NASA’s troubles did not end there. Not only were cost estimates off in the beginning, but they rose in unpredictable ways. Inflation had its effect. The true launching cost turned out to be 20 times greater than the original estimate. There was also a thrust shortfall that restricted the payload, so each launch would bring in less income than initially predicted. NASA’s hope that businesses would pay them to bring satellites into space was crushed when the European space agency organized Arianespace—a commercial satellite launch consortium—which successfully began competing with NASA. NASA lost business, and yet again, the cost rose.


The Challenger mission ‘STS-51-L’ was originally scheduled for January 22, 1986. It was one of the most exciting missions to date of the program. Dubbed the ‘teacher in space’ mission, hundreds of schoolchildren were excited to watch Christa McAuliffe, the payload specialist, teach elementary school children from space.


Despite the mounting anticipation, there were already obstacles in the way. The previous Columbia launch had to be delayed, leading to the postponement of the Challenger mission seven times over a 25-day period until January 28. This meant that NASA was already reluctant to delay the launch any further. But, worse, at 1:00 pm on January 27, NASA personnel at Cape Canaveral became concerned about the cold temperatures at the launch pad. Temperatures were predicted to be around -5ºC in the early hours of launch day. Engineers were hastily told to investigate any problems that this may cause.


What was found was that the cold may affect the resilience of O-rings used in the solid rocket boosters to create seals. But the O-rings had never been tested in temperatures as cold as the ones that were predicted for January 28, so they couldn’t know for sure. There was also ice on the launch pad, causing concern that the acoustics at ignition would create ice debris that would ricochet, possibly hitting the Orbiter, but again, with no clear evidence, they went ahead with the mission.


At 11:38 am the following morning, Challenger lifted off the earth. As the shuttle ascended, one of the seals on a booster rocket opened enough to allow a plume of exhaust to leak out. Hot gases bathed the hull of the cold external tank full of liquid oxygen and hydrogen until the tank ruptured. Challenger was lost 73 seconds after take-off as a fireball erupted and the shuttle disappeared into a huge cloud of smoke.


The ensuing investigation, called the Rogers Commission Report, discovered that the cold did affect O-ring resilience, as the engineers had correctly predicted. The O-rings held the sections of the side booster together. The cold caused the rings to harden to such an extent that they would not be able to seal the joints against the hot gases created at ignition––increasing the amount of erosion. If both the primary and secondary O-rings of a section failed, it would lead to hot exhaust gas shooting out the side of the Solid Rocket Booster, which would lead to catastrophe.

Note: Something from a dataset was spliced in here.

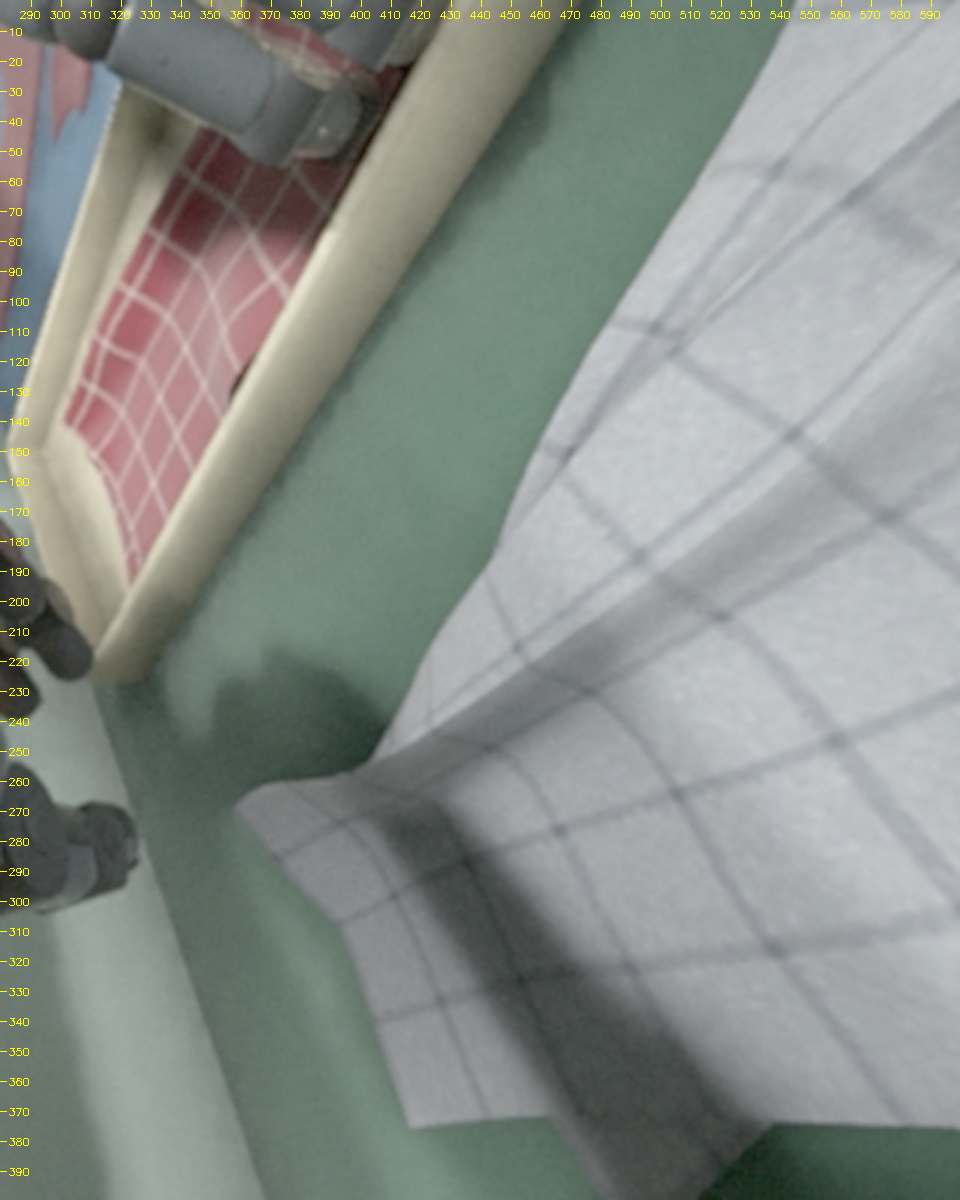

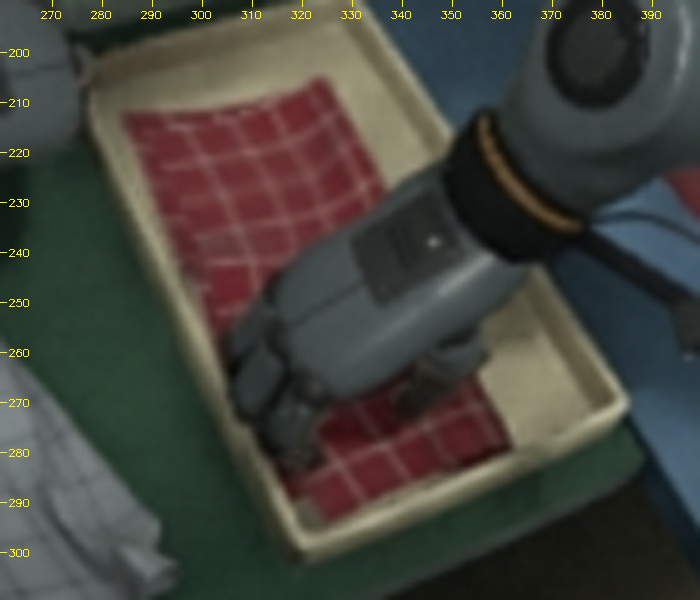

NASA engineers had actually known about the O-ring problems long in advance. On numerous flights before Challenger, especially those during cold temperatures, the primary O-ring had failed and allowed propellant to blow by. But, the secondary O-ring had prevented the propellant from escaping the booster. After they first noticed this, they tested the O-rings and believed they understood what had happened. However, the engineers noticed it kept on happening. Rather than stalling the program to redesign the joint, NASA waived the requirements governing O-ring safety, accepting the risk of this known anomaly.


The disaster resulted in a 32-month hiatus in the Space Shuttle program and, ultimately, the failure of the program. When it resumed, NASA’s ‘go-fever’ had long since disappeared. The space shuttle lives on in our memory as the most complicated flying machine to ever grace our skies, but also a symbol of our desire to reach the stars, often eclipsing the safety of the astronauts themselves.